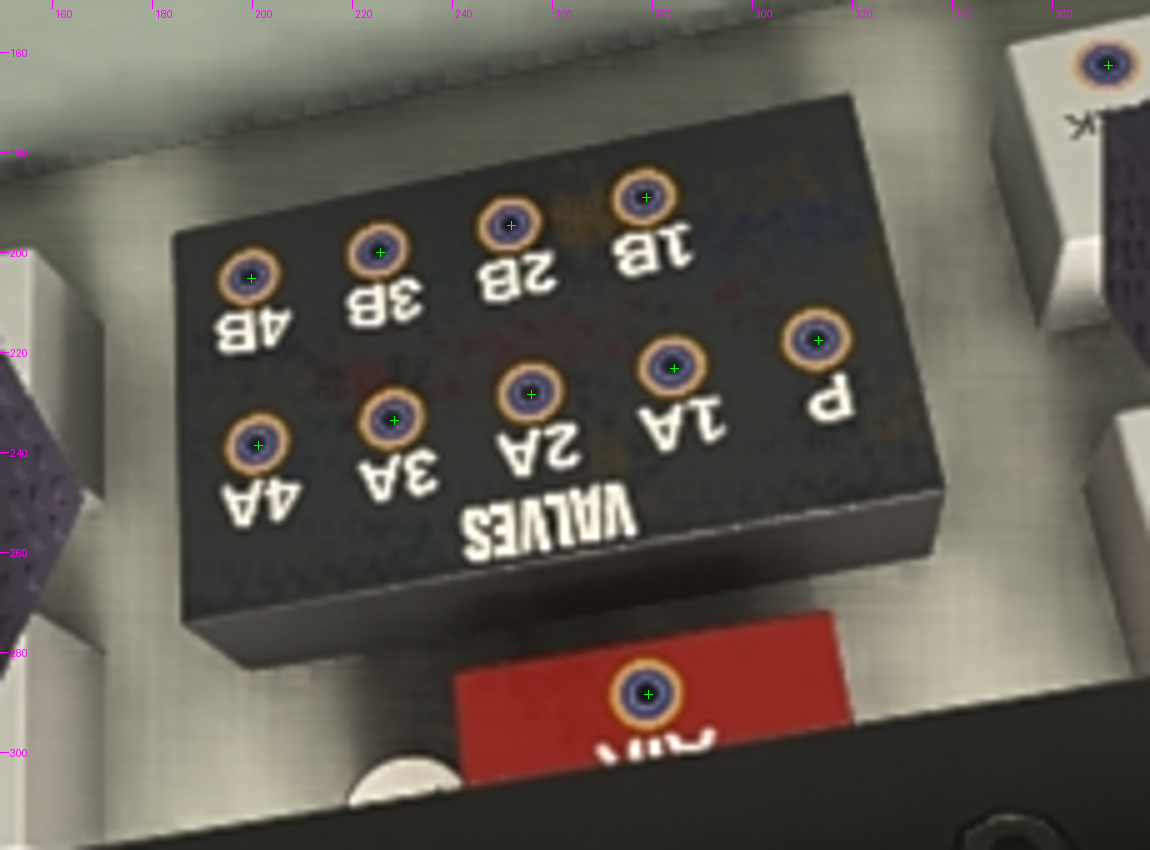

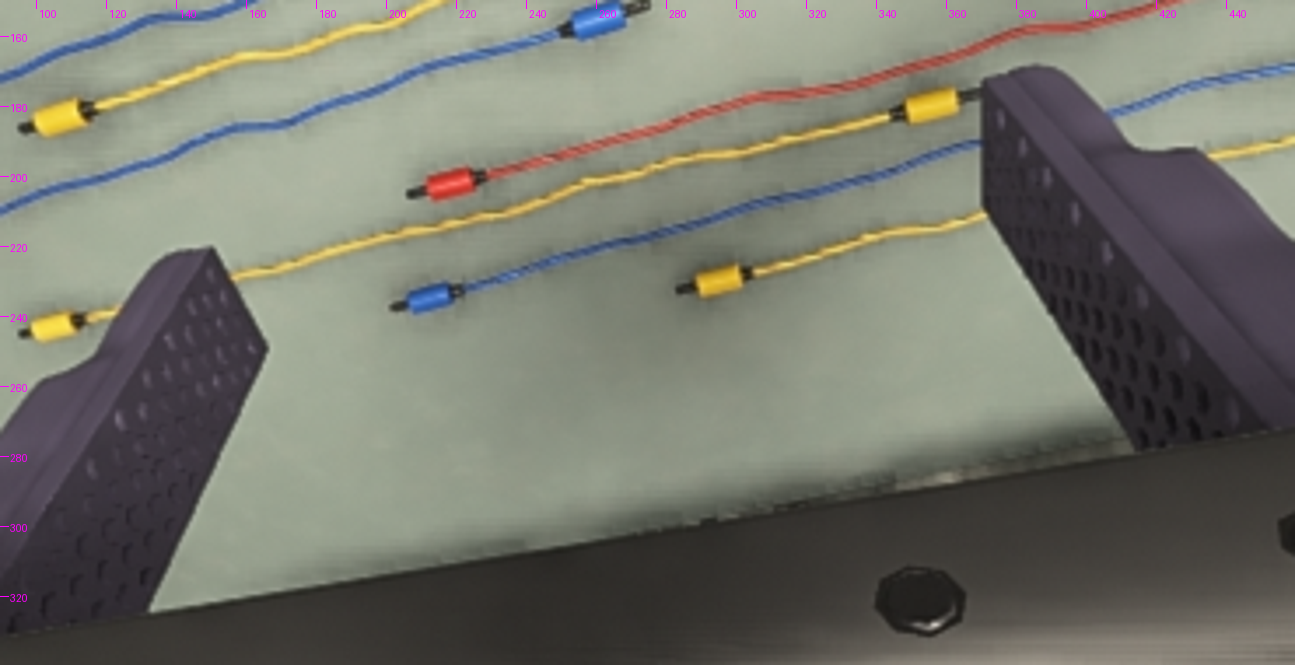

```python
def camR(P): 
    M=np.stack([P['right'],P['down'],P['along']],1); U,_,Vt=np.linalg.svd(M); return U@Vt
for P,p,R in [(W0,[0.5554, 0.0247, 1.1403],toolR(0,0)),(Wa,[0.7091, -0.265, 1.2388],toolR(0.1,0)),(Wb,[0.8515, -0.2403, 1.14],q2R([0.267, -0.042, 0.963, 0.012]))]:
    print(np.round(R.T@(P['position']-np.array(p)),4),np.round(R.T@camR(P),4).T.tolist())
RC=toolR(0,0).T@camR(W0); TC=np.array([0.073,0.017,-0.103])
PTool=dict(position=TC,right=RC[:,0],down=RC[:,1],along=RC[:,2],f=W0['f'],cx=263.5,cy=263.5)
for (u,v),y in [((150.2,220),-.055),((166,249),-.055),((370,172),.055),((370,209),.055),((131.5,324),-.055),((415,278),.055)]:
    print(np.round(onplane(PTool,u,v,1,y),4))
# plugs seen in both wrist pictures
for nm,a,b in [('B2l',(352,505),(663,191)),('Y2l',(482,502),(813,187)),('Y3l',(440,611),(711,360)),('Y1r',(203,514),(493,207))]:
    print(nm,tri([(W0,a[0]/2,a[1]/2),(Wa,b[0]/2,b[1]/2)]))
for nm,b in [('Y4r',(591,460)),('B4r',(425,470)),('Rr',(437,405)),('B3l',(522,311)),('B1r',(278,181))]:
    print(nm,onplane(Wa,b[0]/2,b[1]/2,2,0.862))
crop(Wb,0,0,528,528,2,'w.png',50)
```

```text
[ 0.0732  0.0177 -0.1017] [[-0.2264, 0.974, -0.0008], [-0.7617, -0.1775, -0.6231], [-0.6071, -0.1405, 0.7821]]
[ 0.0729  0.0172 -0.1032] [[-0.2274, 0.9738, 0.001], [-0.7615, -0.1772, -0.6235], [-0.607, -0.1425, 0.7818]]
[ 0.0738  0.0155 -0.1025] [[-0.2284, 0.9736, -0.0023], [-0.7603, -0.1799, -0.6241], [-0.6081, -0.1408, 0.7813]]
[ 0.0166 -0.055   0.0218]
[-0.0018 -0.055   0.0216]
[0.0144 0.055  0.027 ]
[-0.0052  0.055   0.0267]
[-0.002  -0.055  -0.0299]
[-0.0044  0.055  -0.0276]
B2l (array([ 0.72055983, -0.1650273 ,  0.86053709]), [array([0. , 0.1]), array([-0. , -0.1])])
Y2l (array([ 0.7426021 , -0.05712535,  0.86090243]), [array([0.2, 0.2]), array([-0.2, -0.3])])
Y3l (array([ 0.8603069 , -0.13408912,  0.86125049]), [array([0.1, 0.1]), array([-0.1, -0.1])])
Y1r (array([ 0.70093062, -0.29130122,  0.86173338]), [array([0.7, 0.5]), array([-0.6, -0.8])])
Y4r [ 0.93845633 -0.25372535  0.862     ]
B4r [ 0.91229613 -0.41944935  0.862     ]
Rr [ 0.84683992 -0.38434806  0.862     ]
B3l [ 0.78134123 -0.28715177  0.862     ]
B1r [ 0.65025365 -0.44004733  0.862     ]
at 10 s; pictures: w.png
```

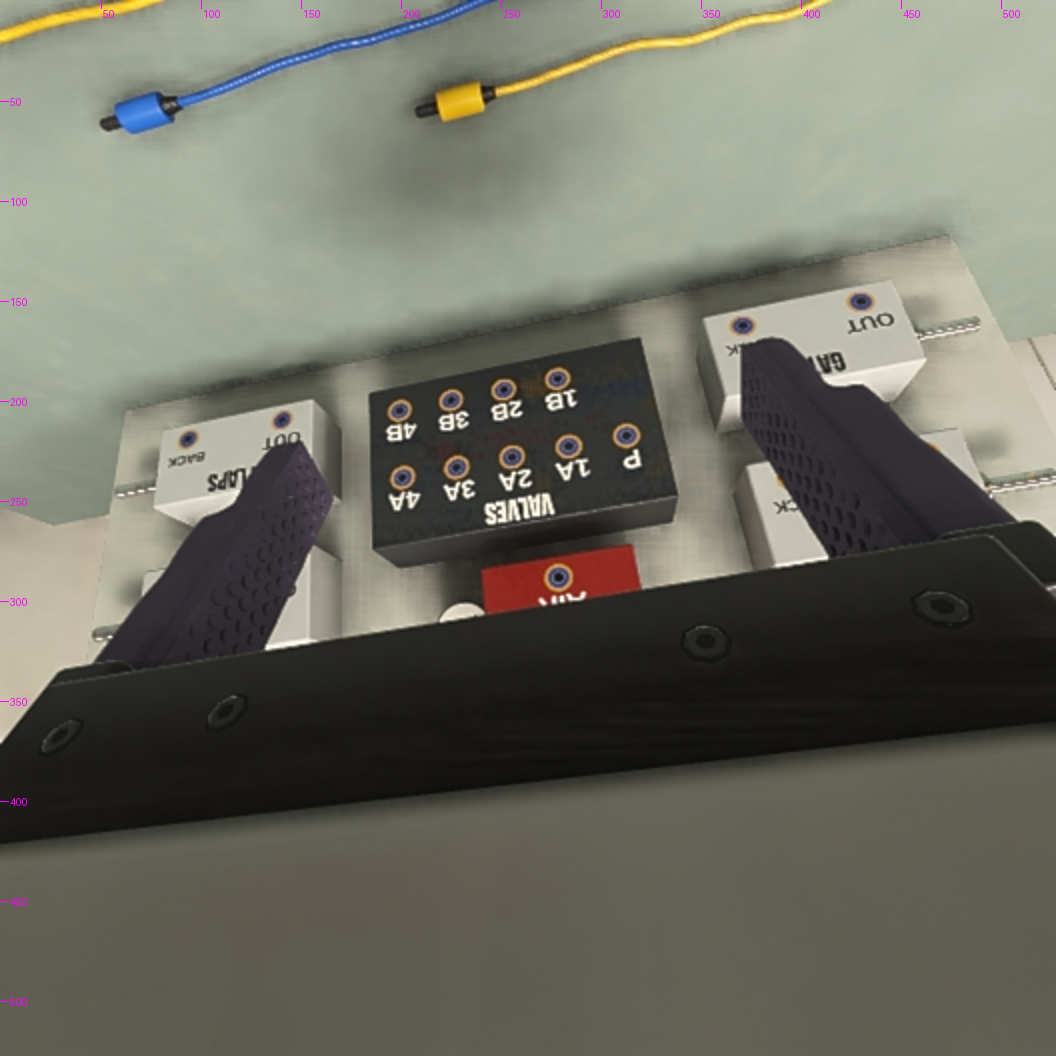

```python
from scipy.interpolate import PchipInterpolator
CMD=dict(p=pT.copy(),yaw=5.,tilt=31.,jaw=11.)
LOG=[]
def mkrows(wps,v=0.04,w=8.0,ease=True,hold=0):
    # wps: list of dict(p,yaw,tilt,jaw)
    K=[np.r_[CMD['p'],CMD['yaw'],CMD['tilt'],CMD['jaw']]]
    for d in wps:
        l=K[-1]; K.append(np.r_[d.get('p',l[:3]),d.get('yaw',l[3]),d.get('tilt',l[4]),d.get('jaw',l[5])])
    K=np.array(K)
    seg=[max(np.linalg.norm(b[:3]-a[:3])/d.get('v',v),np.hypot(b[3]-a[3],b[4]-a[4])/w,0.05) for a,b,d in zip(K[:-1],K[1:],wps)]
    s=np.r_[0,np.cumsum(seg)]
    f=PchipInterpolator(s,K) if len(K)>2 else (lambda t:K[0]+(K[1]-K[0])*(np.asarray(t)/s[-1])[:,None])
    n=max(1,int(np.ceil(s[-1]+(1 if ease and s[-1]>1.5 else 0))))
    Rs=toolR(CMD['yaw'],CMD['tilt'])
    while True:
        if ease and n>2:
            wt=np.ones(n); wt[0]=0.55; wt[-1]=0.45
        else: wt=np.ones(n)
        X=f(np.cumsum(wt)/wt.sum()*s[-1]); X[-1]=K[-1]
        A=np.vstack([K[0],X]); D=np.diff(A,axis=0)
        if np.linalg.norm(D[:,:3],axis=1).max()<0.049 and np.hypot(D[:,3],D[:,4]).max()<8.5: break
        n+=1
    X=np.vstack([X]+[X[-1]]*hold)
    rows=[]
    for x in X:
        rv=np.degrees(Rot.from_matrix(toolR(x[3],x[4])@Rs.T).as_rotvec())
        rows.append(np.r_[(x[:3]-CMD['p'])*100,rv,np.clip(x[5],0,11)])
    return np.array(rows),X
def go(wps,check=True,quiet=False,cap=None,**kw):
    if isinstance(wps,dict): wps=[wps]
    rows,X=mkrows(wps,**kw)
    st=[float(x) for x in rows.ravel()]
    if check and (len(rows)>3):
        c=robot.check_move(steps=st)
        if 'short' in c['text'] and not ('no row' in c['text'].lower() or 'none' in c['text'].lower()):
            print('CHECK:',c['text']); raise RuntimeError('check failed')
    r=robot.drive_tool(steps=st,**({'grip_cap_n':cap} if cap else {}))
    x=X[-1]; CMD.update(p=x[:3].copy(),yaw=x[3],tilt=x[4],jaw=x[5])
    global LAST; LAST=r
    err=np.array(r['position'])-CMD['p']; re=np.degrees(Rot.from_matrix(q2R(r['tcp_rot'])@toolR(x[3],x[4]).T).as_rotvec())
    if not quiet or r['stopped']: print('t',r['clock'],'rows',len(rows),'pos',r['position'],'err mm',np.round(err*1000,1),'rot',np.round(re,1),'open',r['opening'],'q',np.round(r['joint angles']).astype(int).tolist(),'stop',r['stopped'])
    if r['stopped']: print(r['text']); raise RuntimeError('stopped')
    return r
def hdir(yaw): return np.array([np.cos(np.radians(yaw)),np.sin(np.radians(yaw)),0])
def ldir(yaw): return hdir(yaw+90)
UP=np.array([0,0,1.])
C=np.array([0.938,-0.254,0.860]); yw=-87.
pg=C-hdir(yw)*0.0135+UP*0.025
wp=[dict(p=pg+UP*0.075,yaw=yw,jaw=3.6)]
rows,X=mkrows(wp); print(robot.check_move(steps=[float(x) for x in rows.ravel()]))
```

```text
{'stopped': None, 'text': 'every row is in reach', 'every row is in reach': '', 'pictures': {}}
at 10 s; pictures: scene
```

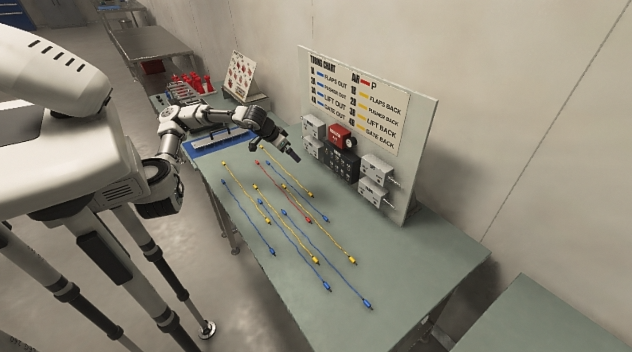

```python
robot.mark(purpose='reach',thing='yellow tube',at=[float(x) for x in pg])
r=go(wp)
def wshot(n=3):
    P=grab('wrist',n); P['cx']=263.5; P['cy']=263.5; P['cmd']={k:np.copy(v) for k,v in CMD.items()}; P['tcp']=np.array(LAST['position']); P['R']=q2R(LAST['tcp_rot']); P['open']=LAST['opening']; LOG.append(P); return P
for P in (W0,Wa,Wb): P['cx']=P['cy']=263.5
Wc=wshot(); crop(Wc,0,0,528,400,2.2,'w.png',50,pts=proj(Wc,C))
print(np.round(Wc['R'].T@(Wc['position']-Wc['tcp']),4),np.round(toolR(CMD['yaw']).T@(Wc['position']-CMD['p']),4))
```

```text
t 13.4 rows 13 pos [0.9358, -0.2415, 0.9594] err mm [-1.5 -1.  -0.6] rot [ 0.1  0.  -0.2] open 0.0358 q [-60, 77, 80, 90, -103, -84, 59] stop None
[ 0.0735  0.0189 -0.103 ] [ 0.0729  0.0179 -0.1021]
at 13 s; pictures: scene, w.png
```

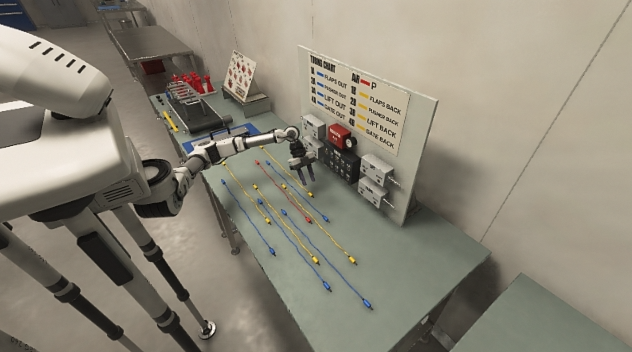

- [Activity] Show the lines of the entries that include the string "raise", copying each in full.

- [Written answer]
            print('CHECK:',c['text']); raise RuntimeError('check failed')
    if r['stopped']: print(r['text']); raise RuntimeError('stopped')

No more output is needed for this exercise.